However, developers often need to perform simple tasks that extract and process data from JSON documents. For these tasks, programmers will often use languages such as Python or Go. It should be equally simple to accomplish such tasks in Java. As examples, consider the following tasks, which are accompanied by truncated snippets of related JSON:
- Given a Terraform JSON configuration file, validate the shape of a resource by, e.g., checking it is both "Standard" and "Micro".
{
"availability_domain": "Uocm:PHX-AD-1",
"compartment_id": "ocid1.compartment.oc1..exampleuniqueID",
"shape": "VM.Standard.E2.1.Micro"
}
- Given a JSON response from the National Weather Service REST API which provides the weather forecast for a city, extract the current temperature and compute an average over time.
{
"startTime": "2025-12-11T06:00:00-05:00",
"endTime": "2025-12-11T18:00:00-05:00",
"isDaytime": true,
"temperature": 35,
"temperatureUnit": "F",
}
- Given a JSON response from a Jira REST API, such as the Java Bug System used in OpenJDK, track the number of open enhancements by querying issues.
{
"self":"https://bugs.openjdk.org/rest/api/2/issuetype/7",
"id":"7",
"name":"Enhancement",
"subtask":false,
"avatarId":14707
}
It would be ideal if developers could tackle simple tasks like these in Java without installing an external library or feeling that another language would make them more productive.

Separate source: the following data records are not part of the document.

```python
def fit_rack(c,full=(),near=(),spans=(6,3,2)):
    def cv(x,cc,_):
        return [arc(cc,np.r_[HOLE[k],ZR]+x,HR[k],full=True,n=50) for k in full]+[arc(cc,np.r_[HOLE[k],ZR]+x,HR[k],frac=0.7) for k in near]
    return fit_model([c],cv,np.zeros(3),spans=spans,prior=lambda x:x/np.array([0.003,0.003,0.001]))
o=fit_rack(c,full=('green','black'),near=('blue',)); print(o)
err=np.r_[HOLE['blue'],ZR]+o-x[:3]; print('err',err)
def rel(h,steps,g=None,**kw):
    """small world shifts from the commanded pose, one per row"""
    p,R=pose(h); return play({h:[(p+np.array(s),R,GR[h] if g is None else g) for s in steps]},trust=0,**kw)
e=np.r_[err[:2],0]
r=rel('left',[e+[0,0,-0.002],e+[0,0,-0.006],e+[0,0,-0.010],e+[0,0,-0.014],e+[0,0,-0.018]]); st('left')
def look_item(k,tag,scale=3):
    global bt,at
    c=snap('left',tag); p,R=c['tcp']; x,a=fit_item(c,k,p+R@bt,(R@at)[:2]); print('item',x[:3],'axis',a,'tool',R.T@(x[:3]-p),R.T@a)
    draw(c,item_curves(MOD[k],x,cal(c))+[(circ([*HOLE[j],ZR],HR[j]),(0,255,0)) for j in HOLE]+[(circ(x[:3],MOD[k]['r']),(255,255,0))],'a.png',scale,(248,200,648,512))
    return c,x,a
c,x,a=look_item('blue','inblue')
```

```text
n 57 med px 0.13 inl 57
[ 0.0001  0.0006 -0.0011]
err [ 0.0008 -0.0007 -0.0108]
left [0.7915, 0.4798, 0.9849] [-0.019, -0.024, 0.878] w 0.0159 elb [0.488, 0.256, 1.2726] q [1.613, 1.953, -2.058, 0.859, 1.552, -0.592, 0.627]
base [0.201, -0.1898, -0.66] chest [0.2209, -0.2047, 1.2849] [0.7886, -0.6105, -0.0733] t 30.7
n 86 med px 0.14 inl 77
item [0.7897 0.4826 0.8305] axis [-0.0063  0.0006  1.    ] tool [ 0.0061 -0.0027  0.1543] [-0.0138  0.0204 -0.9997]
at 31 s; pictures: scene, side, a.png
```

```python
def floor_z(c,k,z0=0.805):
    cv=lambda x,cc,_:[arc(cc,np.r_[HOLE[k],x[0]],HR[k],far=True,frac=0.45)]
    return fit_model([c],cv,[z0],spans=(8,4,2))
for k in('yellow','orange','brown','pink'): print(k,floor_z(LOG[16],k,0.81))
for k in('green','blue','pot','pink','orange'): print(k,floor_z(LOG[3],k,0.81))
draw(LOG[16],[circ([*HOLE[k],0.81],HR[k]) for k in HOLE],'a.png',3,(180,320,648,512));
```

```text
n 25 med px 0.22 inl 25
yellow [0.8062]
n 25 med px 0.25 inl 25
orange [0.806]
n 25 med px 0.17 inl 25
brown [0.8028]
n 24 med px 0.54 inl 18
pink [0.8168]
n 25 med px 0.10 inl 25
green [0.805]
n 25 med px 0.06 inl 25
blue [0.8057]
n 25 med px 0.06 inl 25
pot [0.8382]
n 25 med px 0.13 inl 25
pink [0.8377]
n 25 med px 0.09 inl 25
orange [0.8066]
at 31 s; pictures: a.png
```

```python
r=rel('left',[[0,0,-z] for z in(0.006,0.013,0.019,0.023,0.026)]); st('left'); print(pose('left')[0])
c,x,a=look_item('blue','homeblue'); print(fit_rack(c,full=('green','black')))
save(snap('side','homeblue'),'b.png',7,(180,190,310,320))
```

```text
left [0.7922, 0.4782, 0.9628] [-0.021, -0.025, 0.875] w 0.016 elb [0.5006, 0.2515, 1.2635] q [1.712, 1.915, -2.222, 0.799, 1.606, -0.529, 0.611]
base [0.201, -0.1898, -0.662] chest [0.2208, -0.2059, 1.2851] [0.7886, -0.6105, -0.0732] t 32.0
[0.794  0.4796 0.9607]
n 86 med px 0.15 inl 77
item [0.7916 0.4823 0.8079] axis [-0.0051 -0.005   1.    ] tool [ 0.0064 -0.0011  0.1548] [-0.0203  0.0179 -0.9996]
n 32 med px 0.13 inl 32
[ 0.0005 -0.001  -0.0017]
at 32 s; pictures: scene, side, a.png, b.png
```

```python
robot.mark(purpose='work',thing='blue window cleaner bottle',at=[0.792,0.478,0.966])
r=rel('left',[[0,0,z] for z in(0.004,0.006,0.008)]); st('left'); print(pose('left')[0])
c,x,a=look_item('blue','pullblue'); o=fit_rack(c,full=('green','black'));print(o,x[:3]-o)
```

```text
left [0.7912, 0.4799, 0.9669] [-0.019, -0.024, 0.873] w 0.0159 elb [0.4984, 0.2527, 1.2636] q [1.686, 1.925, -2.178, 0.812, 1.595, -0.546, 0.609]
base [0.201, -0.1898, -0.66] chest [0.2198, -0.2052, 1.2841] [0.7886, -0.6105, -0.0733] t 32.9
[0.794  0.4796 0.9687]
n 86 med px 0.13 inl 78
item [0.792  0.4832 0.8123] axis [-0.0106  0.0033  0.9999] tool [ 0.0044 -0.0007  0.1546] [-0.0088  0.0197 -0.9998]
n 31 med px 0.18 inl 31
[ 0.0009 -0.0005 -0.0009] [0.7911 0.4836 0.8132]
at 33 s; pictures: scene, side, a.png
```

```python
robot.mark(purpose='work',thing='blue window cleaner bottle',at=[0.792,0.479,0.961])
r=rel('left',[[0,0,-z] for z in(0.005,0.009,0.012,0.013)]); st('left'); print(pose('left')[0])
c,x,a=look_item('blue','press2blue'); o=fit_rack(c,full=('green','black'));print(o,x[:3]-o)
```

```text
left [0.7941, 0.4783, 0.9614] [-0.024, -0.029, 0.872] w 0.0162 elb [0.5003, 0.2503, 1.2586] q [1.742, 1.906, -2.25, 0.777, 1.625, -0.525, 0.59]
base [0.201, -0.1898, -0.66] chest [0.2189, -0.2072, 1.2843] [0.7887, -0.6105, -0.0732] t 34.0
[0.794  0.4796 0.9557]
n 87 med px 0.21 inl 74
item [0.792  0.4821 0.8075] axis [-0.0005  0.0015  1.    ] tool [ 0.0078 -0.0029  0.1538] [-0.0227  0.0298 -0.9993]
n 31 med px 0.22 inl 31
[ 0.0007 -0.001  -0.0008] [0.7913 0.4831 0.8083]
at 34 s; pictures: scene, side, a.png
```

Java has made great strides in handling simple tasks with short
no-ceremony programs -- var declarations, convenience methods for
collections, compact source files (no more public static void main),
running programs from source (java Task.java), and so on. Offering
convenience methods to extract data from JSON documents continues
this trend.
JSON support in the JDK also paves the way for use of JSON by
the JDK, because the JDK cannot have external dependencies. One potential
use case is for configuration files. The JDK uses
Properties
format for several configuration files, such as java.security.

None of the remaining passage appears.